Delta Air Lines Inc plans to start receiving shipments of renewable fuel feedstocks at its Trainer, Pennsylvania, refinery as part of a strategy that could reduce its environmental liabilities by hundreds of millions of dollars, according to three sources familiar with the matter.
The move suggests a shift in strategy for Delta subsidiary Monroe Energy, which in the past has been among the smaller refiners that have tried to pressure the U.S. Environmental Protection Agency and the White House to reform biofuel laws.
The U.S. Renewable Fuel Standard requires refiners to blend an increasing volume of biofuels into the nation’s fuel pool each year or buy compliance credits from those who do.
Delta bought the Pennsylvania oil refinery 10 years ago in order to save money on jet fuel costs, the first-ever purchase of a refinery by an airline.
The refinery is expected to start importing agricultural products such as soybean oil, which can be used to make a biomass-based diesel that satisfies federal blending requirements.
Delta declined to comment, but referenced its most recent climate lobbying report, which states that Monroe is evaluating producing sustainable aviation fuel and other renewable fuels after conducting additional economic and operational analysis.
Refiners without that capability have in the past accumulated big positions in these credits, and have tried to pressure the federal government to reduce their liability to avoid making payments they claim threaten the viability of their businesses.
Monroe Energy in the past has had to pay hundreds of millions of dollars each year buying compliance credits, saying it had limited blending ability.
The company is now refurbishing two large tanks within the complex of the 185,000 barrel-per-day Trainer refinery. One tank is completed, and the second is slated for completion next month, according to two sources familiar with the matter. One source said the tanks would be used to blend biofuels.

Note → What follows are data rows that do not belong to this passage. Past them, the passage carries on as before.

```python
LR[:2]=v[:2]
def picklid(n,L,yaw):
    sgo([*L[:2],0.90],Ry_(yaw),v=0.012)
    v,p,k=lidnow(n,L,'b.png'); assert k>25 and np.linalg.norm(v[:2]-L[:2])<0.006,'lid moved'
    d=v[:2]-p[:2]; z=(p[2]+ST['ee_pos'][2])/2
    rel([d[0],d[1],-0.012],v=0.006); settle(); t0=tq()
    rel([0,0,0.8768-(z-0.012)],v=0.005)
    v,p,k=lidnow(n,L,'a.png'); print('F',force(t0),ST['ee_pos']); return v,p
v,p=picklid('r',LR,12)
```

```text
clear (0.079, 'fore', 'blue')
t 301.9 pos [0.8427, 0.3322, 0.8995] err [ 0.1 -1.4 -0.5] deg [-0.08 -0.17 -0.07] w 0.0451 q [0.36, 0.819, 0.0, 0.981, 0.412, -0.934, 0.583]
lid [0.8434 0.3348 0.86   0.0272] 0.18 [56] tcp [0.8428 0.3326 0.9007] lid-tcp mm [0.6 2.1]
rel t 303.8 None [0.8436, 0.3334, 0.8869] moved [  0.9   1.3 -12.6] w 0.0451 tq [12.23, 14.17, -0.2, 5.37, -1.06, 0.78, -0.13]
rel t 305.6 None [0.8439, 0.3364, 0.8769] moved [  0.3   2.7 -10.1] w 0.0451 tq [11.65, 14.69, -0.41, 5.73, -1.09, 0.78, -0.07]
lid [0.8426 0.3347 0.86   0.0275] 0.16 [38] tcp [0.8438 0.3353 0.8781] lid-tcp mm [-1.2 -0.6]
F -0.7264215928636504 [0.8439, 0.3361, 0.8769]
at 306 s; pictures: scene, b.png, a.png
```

Most merchant refiners buy RINs credits daily to avoid amassing a large liability and exposure to fluctuating prices, but Monroe Energy has slowed or halted purchases in recent years, according to market sources, as the EPA delayed compliance deadlines due to COVID-19.
Monroe delayed purchasing RINs last year because it thought RINs prices would fall or that the company would receive a waiver from paying their obligation, Reuters reported. However, those prices have stayed largely the same, according to Refinitiv data. The company has until next year to buy those credits.
The refining arm had a credit shortfall of $556 million in June 2022, according to its most recent quarterly earnings.
Delta’s refining income has soared this year as global refining margins surged following Russia’s invasion of Ukraine.
In the first six months of 2022 Delta’s refining arm earned $323 million, compared with a loss of $283 million in the first six months of 2021. The refinery had struggled to make money since its was purchased by the airline, which has attempted several times to sell it.